Fokus utama dari program pembangunan TOD ini adalah untuk mendukung pencapaian target pembangunan 3 juta rumah yang telah dicanangkan oleh pemerintah. Setiap proyek TOD yang dilaksanakan diharapkan mampu menyediakan antara 800 hingga 1.000 unit hunian vertikal, dengan alokasi sekitar 60 persen dari total unit hunian untuk rumah non-subsidi dan sekitar 40 persen untuk rumah subsidi yang diperuntukkan bagi masyarakat berpenghasilan rendah. Pembangunan ini diharapkan tidak hanya mampu menyediakan rumah yang terjangkau tetapi juga meningkatkan kualitas hidup masyarakat dengan menyediakan akses yang mudah ke sarana transportasi publik yang efisien.
Erick juga menekankan pentingnya pembaruan dan pembenahan data yang berasal dari para pengembang perumahan dan notaris. Hal ini dilakukan untuk mencegah terjadinya kasus-kasus penyalahgunaan yang dapat merugikan masyarakat, seperti kasus sertifikat rumah yang tidak diberikan atau proyek rumah subsidi yang belum selesai dibangun. Dengan adanya pembaruan data yang lebih akurat dan transparan, Erick berharap tidak ada lagi ruang bagi penyalahgunaan dana pemerintah yang dialokasikan untuk pembangunan perumahan, dan bahwa setiap rumah yang telah dibangun benar-benar dapat diberikan kepada masyarakat yang berhak. “Pemerintah harus memastikan bahwa dana yang telah disalurkan tidak disalahgunakan dan bahwa hak-hak masyarakat yang telah menyisihkan pendapatannya untuk membayar rumah subsidi tetap terlindungi,” ujar Erick dengan tegas.

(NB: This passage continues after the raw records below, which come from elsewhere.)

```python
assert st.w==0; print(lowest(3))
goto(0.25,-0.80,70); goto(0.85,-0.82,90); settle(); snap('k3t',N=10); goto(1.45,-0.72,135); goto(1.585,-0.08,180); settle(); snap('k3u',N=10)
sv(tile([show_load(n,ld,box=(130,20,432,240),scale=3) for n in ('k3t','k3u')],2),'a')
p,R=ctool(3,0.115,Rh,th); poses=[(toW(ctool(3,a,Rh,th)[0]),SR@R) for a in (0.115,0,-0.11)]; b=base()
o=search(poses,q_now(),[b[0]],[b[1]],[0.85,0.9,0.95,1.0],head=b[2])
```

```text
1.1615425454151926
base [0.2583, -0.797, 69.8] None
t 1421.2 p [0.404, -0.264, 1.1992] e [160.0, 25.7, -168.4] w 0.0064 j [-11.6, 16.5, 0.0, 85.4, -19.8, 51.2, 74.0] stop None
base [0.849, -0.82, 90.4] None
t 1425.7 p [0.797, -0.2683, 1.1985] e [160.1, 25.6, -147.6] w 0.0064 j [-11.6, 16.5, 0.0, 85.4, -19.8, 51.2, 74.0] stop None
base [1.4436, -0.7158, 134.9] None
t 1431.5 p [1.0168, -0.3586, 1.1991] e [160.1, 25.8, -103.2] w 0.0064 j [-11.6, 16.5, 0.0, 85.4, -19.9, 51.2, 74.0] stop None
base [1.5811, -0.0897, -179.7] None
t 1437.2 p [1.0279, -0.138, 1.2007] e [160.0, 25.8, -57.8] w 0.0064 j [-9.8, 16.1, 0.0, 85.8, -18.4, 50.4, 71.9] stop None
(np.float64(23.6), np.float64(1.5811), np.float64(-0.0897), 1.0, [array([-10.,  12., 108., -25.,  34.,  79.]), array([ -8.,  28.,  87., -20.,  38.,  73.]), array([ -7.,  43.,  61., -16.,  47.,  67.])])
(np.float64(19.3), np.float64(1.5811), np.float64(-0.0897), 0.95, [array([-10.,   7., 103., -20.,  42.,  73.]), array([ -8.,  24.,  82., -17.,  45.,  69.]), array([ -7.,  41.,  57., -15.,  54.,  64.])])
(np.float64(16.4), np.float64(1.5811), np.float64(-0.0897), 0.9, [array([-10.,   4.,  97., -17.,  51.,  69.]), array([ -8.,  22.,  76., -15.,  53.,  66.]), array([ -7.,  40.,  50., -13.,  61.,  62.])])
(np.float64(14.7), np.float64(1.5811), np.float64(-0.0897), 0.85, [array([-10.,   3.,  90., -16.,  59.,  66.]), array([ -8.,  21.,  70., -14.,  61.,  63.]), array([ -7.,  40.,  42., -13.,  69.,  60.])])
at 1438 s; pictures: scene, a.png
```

Selain itu, Erick juga mendorong adanya perbaikan dan peningkatan tata kelola perusahaan, khususnya di PT Bank Tabungan Negara (Persero) Tbk (BTN), yang memiliki peran yang sangat vital dalam mendukung pembiayaan perumahan bagi masyarakat berpenghasilan rendah (MBR). BTN, yang merupakan bank yang memiliki pangsa pasar terbesar dalam pembiayaan perumahan di Indonesia dengan proporsi mencapai 82 persen, diharapkan dapat terus meningkatkan kinerjanya, baik dalam hal pelayanan maupun pengelolaan dana, guna memastikan bahwa proses pembiayaan perumahan bagi masyarakat miskin dan berpenghasilan rendah dapat berjalan dengan lancar dan tepat sasaran. Dengan demikian, Erick berharap bahwa program pembangunan 3 juta rumah dapat terealisasi dengan sukses dan memberikan dampak positif yang besar bagi perekonomian serta kesejahteraan masyarakat Indonesia.